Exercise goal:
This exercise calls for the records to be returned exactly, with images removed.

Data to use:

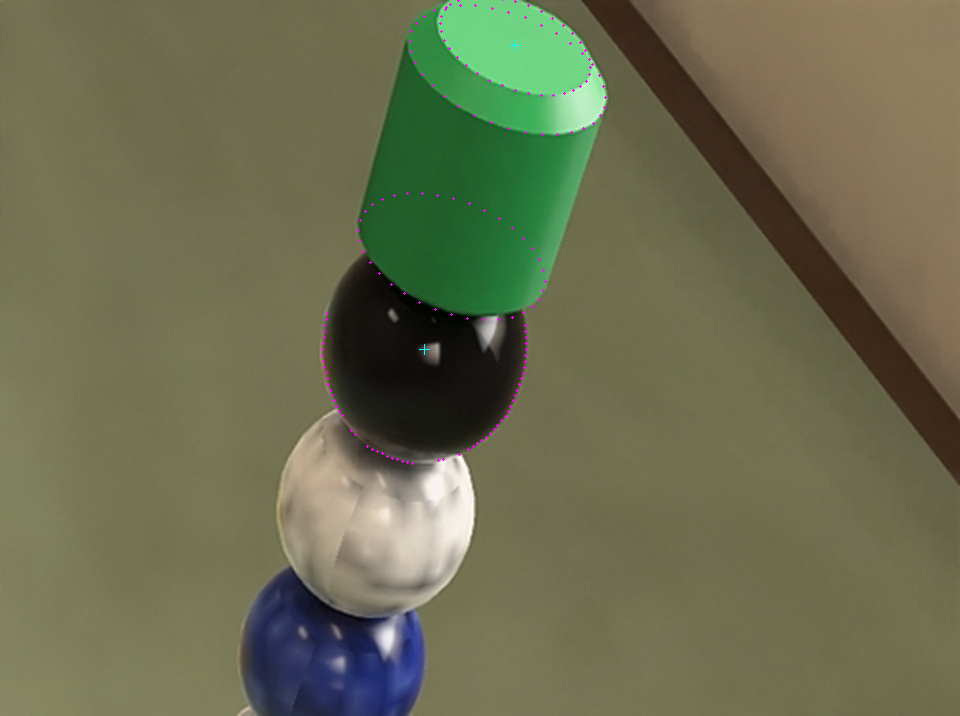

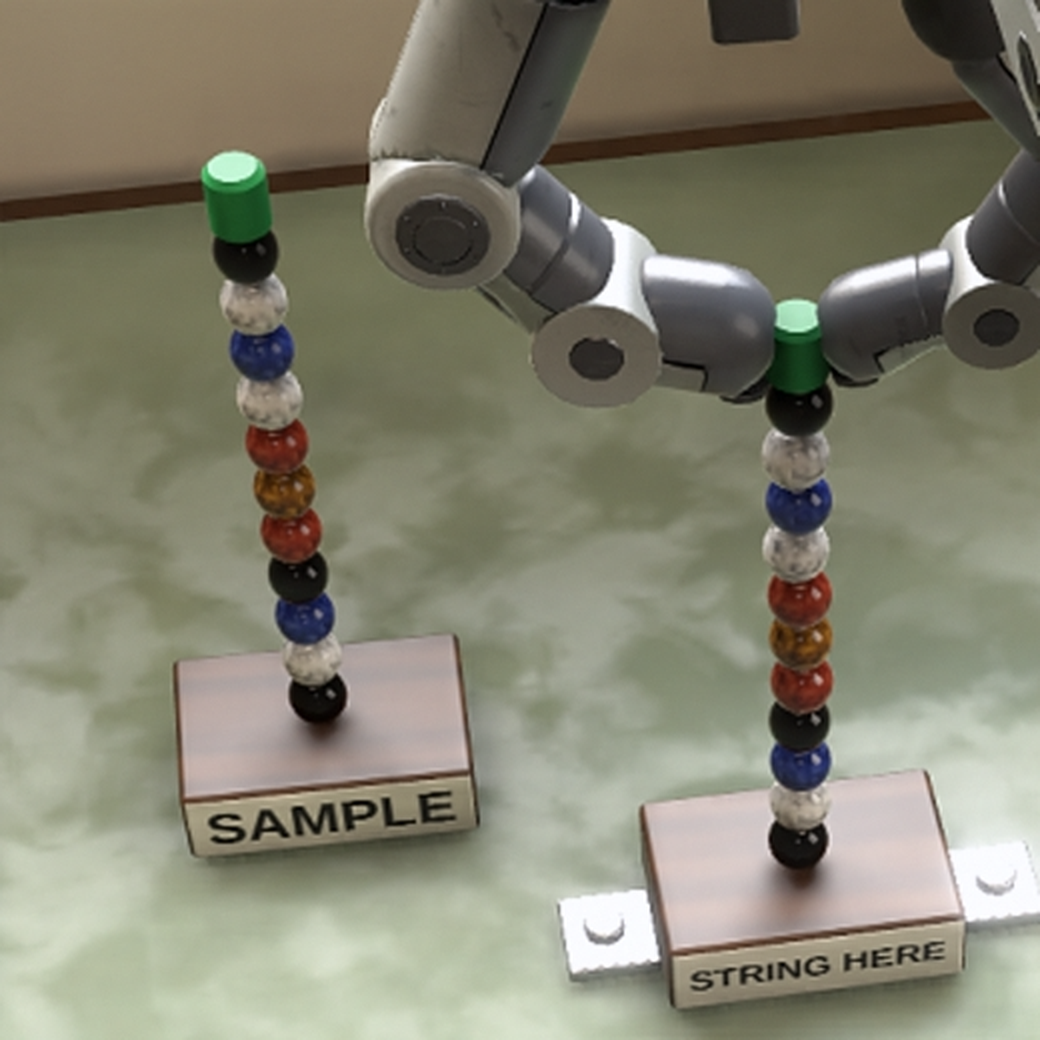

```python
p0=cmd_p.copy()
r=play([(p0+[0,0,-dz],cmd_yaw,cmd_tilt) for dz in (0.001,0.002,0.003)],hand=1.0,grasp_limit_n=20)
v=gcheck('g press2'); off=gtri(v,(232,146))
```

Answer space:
```python
p0=cmd_p.copy()
r=play([(p0+[0,0,-dz],cmd_yaw,cmd_tilt) for dz in (0.001,0.002,0.003)],hand=1.0,grasp_limit_n=20)
v=gcheck('g press2'); off=gtri(v,(232,146))
```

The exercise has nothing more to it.